The capability of N-phthaloylchitosan-grafted poly (ethylene glycol) methyl ether (mPEG)(PLC-g-mPEG) to enhance the aqueous solubility and stability of the lactone form of camptothecin (CPT) was investigated. PLC-g-mPEG formed a core-shell micellar structure after dialysis of the polymer solutions in dimethyl sulfoxide (DMSO) or dimethylformamide (DMF) against water, with a critical micelle concentration (CMC) of 28 microg/ml. CPT was loaded into the inner core of the micelles by dialysis method.
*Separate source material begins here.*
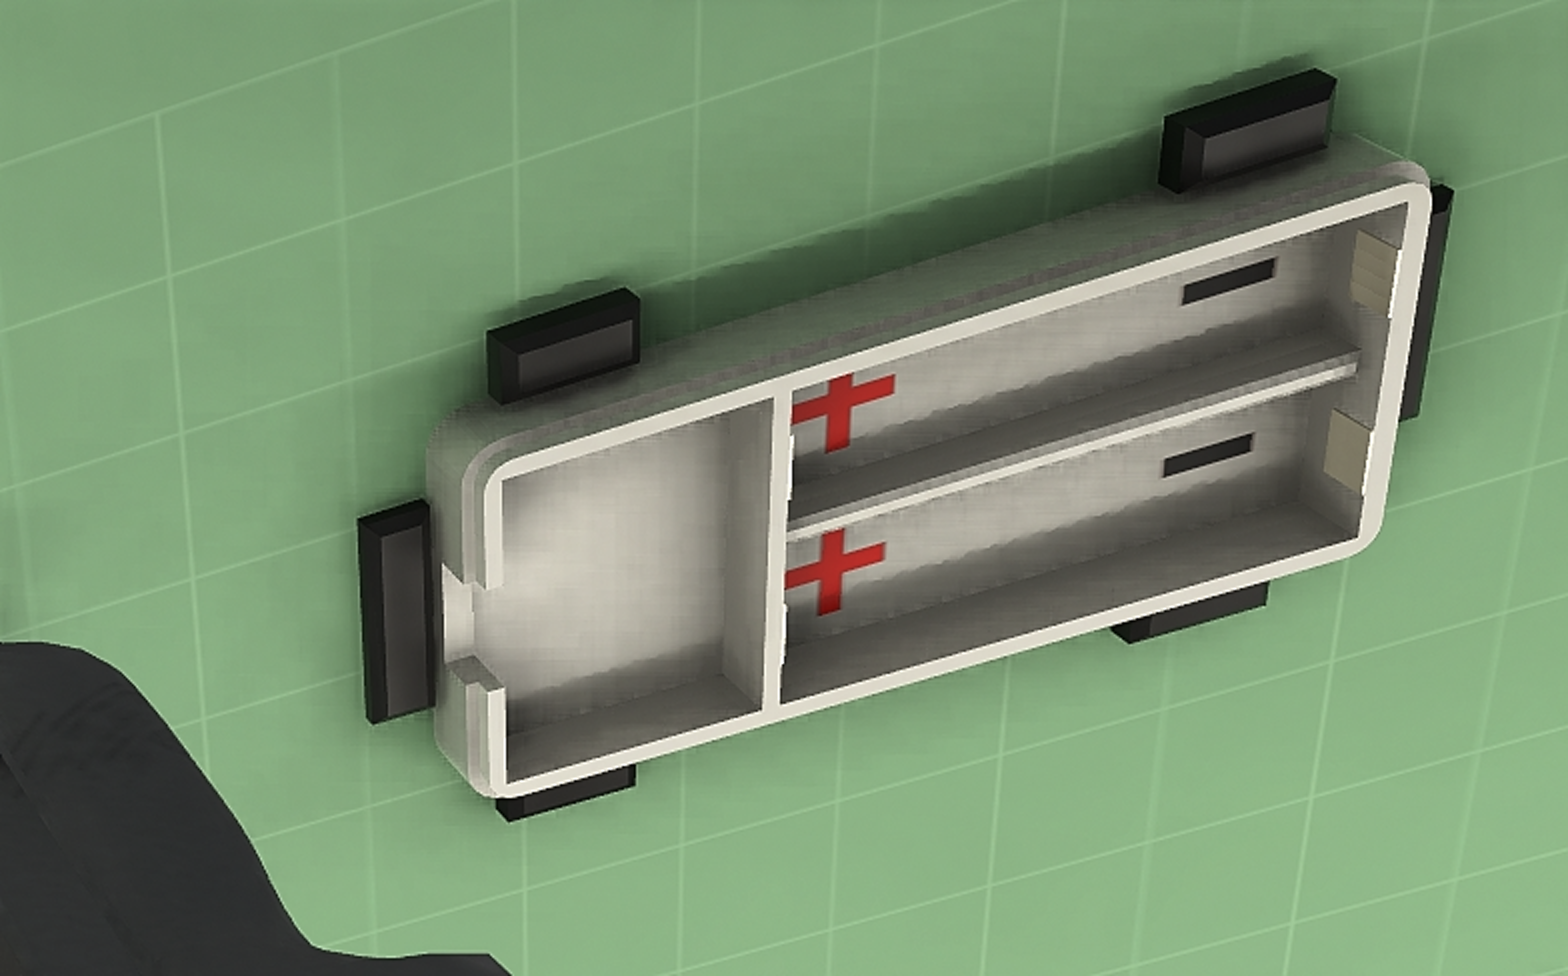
The results showed an increase in the CPT-loading amount with an increasing concentration of CPT. The stability of drug-loaded micelles was studied by gel-permeation chromatography (GPC), and their in vitro release behaviors were analyzed. Release of CPT from the micelles was sustained. When compared to the unprotected CPT, CPT-loaded PLC-g-mPEG micelles were able to prevent the hydrolysis of the lactone group of the drug. The kinetics of the CPT hydrolysis in human serum albumin (HSA) and fetal bovine serum (FBS) were pseudo-first order. The hydrolysis rate constants for CPT and CPT-loaded PLC-g-mPEG micelles in phosphate-buffered saline (PBS) pH 7.4, were 7.4 x 10(-3) min(-1) and 9.1 x 10(-3) h(-1), parallel to an increase in half-life of CPT from 94 min to 76.15 h, respectively.